The agility and higher risk tolerance of APAC’s boutique asset managers makes them important players in the mobilisation of transition finance. However, momentum generated by large sovereign issuances and strong domestic markets risks being offset by convoluted standards and concerns over credibility; barriers which disproportionately exclude smaller investors. Sustainable finance cannot be limited to the domain of those with large/specialist ESG due diligence teams.

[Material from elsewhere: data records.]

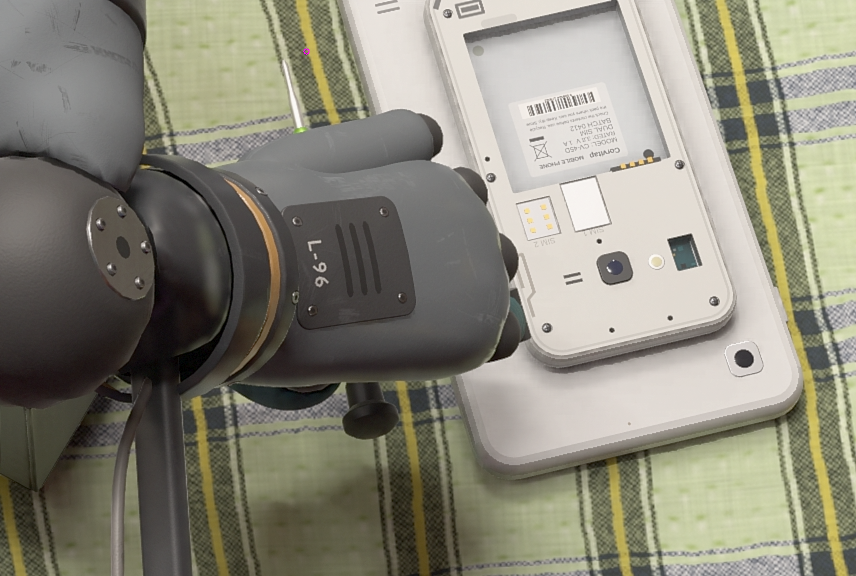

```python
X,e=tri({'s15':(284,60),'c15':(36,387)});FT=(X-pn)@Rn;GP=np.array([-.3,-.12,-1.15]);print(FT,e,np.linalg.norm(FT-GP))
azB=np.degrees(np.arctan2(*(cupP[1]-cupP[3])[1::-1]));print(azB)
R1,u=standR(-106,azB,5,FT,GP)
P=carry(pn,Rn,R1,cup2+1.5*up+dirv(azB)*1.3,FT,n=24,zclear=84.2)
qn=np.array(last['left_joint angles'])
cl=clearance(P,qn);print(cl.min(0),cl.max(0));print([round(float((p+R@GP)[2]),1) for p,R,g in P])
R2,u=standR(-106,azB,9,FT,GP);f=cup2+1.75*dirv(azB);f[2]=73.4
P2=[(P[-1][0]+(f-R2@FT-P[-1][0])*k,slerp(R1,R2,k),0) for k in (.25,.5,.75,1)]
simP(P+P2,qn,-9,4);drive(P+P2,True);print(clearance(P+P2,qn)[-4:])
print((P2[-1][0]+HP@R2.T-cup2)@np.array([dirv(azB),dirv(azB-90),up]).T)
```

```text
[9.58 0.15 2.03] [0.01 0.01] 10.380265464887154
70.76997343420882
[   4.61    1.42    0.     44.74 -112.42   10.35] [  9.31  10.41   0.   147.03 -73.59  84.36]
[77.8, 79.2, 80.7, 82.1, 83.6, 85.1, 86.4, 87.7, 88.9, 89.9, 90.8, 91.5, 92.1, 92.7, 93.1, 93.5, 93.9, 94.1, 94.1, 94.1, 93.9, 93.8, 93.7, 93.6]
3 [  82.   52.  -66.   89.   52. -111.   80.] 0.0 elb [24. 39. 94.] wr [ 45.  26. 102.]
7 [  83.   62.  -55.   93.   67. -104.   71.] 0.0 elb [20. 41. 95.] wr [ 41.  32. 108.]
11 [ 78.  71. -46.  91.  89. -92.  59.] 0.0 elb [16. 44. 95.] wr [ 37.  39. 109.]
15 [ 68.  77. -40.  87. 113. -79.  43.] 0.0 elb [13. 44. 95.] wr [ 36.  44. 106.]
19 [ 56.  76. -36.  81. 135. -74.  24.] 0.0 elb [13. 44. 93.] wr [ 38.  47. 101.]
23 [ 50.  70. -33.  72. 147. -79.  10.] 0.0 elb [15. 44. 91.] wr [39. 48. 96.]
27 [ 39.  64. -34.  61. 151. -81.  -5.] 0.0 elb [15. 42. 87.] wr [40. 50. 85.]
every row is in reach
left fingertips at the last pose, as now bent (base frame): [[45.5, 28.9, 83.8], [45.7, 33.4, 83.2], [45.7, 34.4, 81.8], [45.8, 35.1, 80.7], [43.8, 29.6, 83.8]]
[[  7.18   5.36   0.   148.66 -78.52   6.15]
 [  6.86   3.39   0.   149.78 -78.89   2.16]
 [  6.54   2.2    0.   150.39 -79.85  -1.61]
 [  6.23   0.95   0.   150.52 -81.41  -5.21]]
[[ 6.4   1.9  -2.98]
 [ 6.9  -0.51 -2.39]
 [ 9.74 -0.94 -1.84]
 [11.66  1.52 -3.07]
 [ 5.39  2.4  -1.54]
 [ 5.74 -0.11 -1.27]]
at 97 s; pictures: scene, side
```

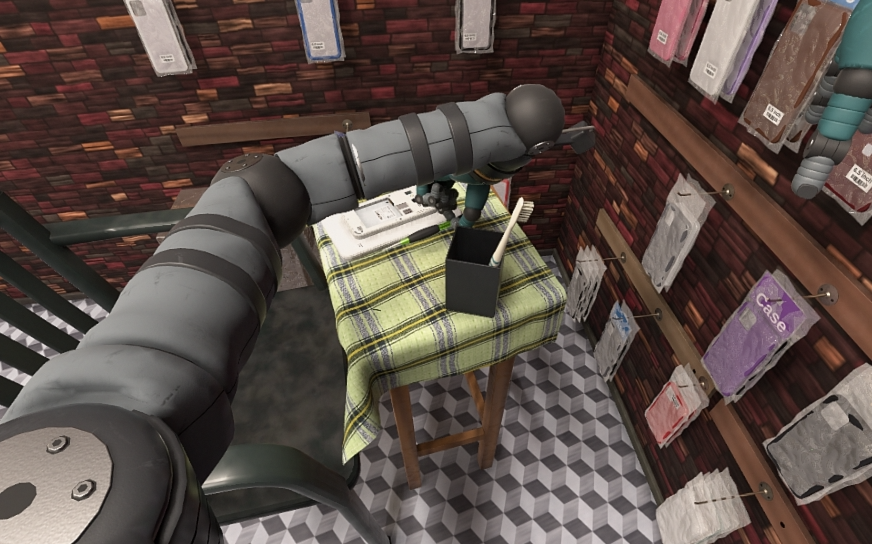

Regional collaboration to establish interoperability between taxonomies and reporting standards, coupled with a push towards third-party verification, is vital for enabling investors of all sizes to make informed decisions. Only once the entire financial ecosystem is included can APAC channel sufficient financial flows towards sustainability goals. Given the acute climate adaptation challenges that the region faces, this is a strategic imperative.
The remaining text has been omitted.